For now, what I believe is revealed by this entire situation is that our system of self-government was designed and is predominantly judged by men of privilege. And that privilege inspired our founders who could take their position of safety and power in society for granted to focus on negative rights (protecting citizens from government), and therefore our Constitution and most of our judicial history is rooted in these negative rights. Additionally, the judicial review process is inherently and explicitly backward looking. It is a review, so will almost always tilt toward history, however imperfect and status quo, however unfair. The amendments and subsequent Supreme Court decisions are mostly about defining positive rights (government guaranteeing rights for people). But in a negative-rights framework focused on limiting government intervention, establishing positive rights as society continues to grow and evolve and as citizenship is shared more and more broadly is constitutionally difficult unless we consistently use the legislative and regulatory tools at hand pass new laws and shape new rules. Leadership and legislation can be expansive and future-oriented if we are bold and ambitious about our possibilities — and committed to lead. And that work will always be and has always been separate from the work of the judiciary.

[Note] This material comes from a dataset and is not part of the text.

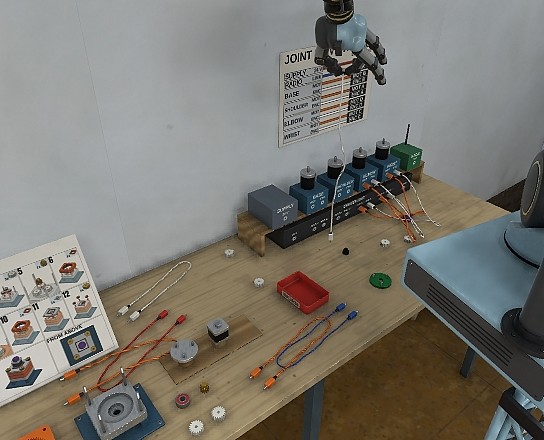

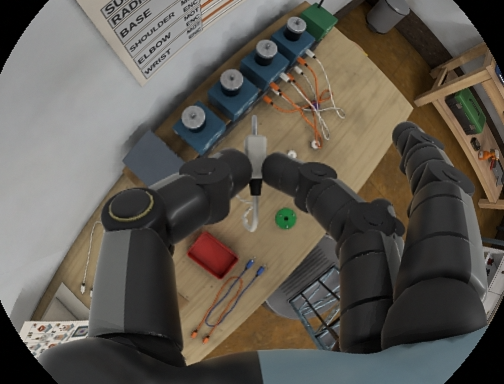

We must examine our history with clear eyes, but we cannot rely on reinterpretation of the past independent from clear articulation of the present and future to ensure our path forward. Relying on the judiciary to carry this responsibility has always been a mistake, and this ruling reflects the inevitable cost of our elected leaders failure to lead. So despite (or with) all the rage and frustration and fear, we have to get to work crafting what we want — and committing to pass laws and building institutions that enshrine that future in our systems rather than hoping a backward-looking institution will uphold our ambitions for us on the foundation of creaking systems built on previous generations’ hopes.